Oh mother, I can feel the soil falling over my head / See, the sea wants to take me / The knife wants to slit me / Do you think you can help me?
But when Paul left Mum’s home for his new life, he broke like a glass bottle smashed against a wall. The thing about addiction is that it has to be the addict who is strong. Family and friends can only form a barrier to those demons for so long. Faced with being on his own, he folded. And drank. And drank. And drank.
A week before Paul died, I went on holiday. I deliberated phoning him. I knew he was in a terrible state. The hour-long, rambling phone calls. The desperation in his cracking voice, his throat raw from neat vodka. Every time I said goodbye I wondered if I’d ever see him for one last hug. A farewell kiss. One last listen to Half Man Half Biscuit.
What could I do? Cancel my holiday and fly to his side just in case? One final effort to make him give up the ghost that haunted him, the ghost of obliteration?
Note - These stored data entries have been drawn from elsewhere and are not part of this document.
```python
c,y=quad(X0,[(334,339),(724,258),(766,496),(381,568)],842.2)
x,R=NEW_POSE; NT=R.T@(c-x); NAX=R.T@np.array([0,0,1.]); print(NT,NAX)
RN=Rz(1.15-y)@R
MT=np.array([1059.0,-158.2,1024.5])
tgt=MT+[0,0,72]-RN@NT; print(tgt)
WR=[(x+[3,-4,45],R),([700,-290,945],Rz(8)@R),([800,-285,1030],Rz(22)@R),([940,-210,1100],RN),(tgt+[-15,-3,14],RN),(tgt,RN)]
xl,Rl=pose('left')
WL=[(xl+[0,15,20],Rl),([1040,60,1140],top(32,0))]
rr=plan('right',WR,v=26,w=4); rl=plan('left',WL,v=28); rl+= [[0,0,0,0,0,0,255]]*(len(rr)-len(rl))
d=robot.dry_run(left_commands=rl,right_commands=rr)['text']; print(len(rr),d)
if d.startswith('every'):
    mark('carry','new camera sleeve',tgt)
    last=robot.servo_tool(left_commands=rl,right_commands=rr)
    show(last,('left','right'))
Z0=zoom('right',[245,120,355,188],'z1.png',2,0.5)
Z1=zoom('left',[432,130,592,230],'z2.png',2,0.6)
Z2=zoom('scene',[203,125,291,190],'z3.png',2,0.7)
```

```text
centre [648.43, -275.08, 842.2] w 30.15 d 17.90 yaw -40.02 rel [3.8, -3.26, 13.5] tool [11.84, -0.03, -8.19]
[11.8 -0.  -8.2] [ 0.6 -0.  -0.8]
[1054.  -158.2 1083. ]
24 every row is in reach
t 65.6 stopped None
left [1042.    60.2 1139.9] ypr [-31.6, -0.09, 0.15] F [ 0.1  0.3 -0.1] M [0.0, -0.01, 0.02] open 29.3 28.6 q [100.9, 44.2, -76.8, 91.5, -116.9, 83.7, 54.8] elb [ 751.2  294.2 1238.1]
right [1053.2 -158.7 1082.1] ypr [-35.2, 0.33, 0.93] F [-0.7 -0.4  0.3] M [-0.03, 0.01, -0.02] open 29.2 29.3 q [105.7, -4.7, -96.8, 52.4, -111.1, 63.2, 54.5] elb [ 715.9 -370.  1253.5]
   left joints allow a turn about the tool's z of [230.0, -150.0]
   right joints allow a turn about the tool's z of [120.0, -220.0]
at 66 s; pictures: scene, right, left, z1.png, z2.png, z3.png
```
When they found your body / Giant X's on your eyes
A week later I was in the pub. A week and a day later the phone call from my Mum, “He’s gone. He’s gone.” I realised I had said my final goodbye, two weeks before, the last time we spoke on the phone. He died, and a bit of me died too. And it still dies again and again, every time I realise I will never get to see him that one last time.
We only said goodbye with words / I died a 100 times
Paul Christopher Maddocks, 26th January 1969 - 19th April 2007
Rest in peace, Paul. You're still alive in your son Billy, and when I meet him, I'll share with him everything you shared with me.